JK: This is so Jen. She made time for us to meet at 9AM the day she was presenting at the Oscars. That’s what she does, she does it all. And we met that day and we just connected, and we had so much fun. The great privilege of doing my job is being able to have these great actors and say, “Let’s try to go to this place,” and they’re just game for it. It’s literally the greatest joy of a creative person’s life, in my opinion.

JG: I’ve worked with some great writer/directors, but the best is when they’ve written something but aren’t married to the version that they had in their head when they were writing it, and they are open to whatever is happening in the room and then seeing that and saying, “Now, flip it over this way. Now do this.” But in the most emotionally articulate, creatively collaborative way. So I would say the whole cast would just sit at Jenni’s feet and do anything. I know David and I would.

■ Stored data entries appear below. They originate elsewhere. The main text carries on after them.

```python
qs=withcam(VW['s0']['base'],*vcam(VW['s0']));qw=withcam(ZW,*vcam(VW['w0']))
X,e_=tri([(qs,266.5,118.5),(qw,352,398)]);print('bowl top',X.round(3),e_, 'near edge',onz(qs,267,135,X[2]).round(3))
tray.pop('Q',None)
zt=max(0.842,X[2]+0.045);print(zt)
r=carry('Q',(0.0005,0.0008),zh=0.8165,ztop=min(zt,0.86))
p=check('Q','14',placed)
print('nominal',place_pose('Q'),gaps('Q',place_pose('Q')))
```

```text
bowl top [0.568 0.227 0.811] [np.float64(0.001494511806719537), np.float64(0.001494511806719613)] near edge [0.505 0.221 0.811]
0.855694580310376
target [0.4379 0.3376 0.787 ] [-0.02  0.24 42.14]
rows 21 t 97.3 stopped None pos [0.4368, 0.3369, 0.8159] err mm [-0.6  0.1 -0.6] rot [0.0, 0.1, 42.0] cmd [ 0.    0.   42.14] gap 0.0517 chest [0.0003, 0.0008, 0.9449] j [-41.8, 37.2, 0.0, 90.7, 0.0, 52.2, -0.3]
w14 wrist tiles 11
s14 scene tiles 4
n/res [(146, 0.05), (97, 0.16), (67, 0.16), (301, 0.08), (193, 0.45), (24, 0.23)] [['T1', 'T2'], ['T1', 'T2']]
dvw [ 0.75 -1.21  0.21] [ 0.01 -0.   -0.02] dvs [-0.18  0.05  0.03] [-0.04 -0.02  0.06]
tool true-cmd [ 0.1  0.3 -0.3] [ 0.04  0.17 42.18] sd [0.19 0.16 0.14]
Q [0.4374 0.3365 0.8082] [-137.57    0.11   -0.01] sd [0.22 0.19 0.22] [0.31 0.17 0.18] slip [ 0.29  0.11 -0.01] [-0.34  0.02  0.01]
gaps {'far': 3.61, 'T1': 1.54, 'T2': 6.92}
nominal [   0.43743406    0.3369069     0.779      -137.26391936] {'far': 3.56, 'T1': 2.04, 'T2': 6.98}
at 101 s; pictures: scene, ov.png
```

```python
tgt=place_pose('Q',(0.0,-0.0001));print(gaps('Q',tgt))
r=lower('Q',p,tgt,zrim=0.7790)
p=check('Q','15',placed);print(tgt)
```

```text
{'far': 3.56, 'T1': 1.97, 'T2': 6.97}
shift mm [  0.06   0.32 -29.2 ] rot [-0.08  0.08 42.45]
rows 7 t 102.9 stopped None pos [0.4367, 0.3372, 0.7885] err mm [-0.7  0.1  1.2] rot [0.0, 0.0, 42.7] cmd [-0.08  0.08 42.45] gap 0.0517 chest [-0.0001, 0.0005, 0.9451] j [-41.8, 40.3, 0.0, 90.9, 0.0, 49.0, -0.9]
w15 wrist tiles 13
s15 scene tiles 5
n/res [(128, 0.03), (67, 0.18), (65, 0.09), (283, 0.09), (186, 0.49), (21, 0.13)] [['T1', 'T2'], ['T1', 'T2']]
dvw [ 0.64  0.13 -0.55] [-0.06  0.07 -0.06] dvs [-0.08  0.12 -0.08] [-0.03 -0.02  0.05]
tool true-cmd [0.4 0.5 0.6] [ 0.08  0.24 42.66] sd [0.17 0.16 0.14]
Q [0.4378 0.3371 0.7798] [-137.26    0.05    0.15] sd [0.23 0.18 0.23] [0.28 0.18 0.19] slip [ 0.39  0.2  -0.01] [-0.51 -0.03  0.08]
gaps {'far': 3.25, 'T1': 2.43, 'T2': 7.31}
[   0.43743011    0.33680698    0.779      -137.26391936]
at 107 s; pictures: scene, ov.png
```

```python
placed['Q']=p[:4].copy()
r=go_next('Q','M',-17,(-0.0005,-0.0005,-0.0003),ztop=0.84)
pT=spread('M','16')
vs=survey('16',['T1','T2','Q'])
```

JK: I was really intimidated because I’ve been a showrunner for a long time, but a director for a short time. And also, everyone was pretty brand new on Girls. So, to then walk into the room with these consummate, longtime professionals, I was like, “What if I actually don’t know how to tell them anything and I just had trained those girls to listen to me?” To hear you say that, it relaxes me a lot.

Is it different to be in an environment with strong, articulate women after working on very male dominated sets?
JG: These people are not messing around the way they see equality on set. Almost every department was headed by a woman. And because the people that they hired were so incredibly talented and competent, it just felt like, “Oh, of course these people would be heading the departments.” If I had had a baby and was pumping, the way I have on so many sets, this would have been the set to do it on. Because it would have been handled seamlessly and with common sense.

JK: Except for, there was so much dust. I really would not have wanted you to be pumping on set. I pumped a lot of terrible places, but not in the woods.

JG: I’ve pumped everywhere.

Any fun behind the scenes moments?
JK: David and Jen were the biggest gigglers I’ve ever met. I’ve been on sets where people get annoyed that people are giggling. This would start with them, and then just spill out through the crew and everyone would be giggling. It was completely contagious. It was the cutest thing you’ve ever seen in your life. And there was a lot of pushups in between takes.

JG: Yeah, we did do pushups. Early on the cast was hanging out and somebody said, “Oh my trainer told me if you did 10 pushups and 10 squats between setups, by the end of the day, you will have done 100.” And so somebody else said, “Well, let’s do that.” And David and I committed to it. And I think we’re both people that once we commit to something… We really did. We called them century days. We really had century days more often than not — if we were together. I didn’t do it if he wasn’t around; I was lazy.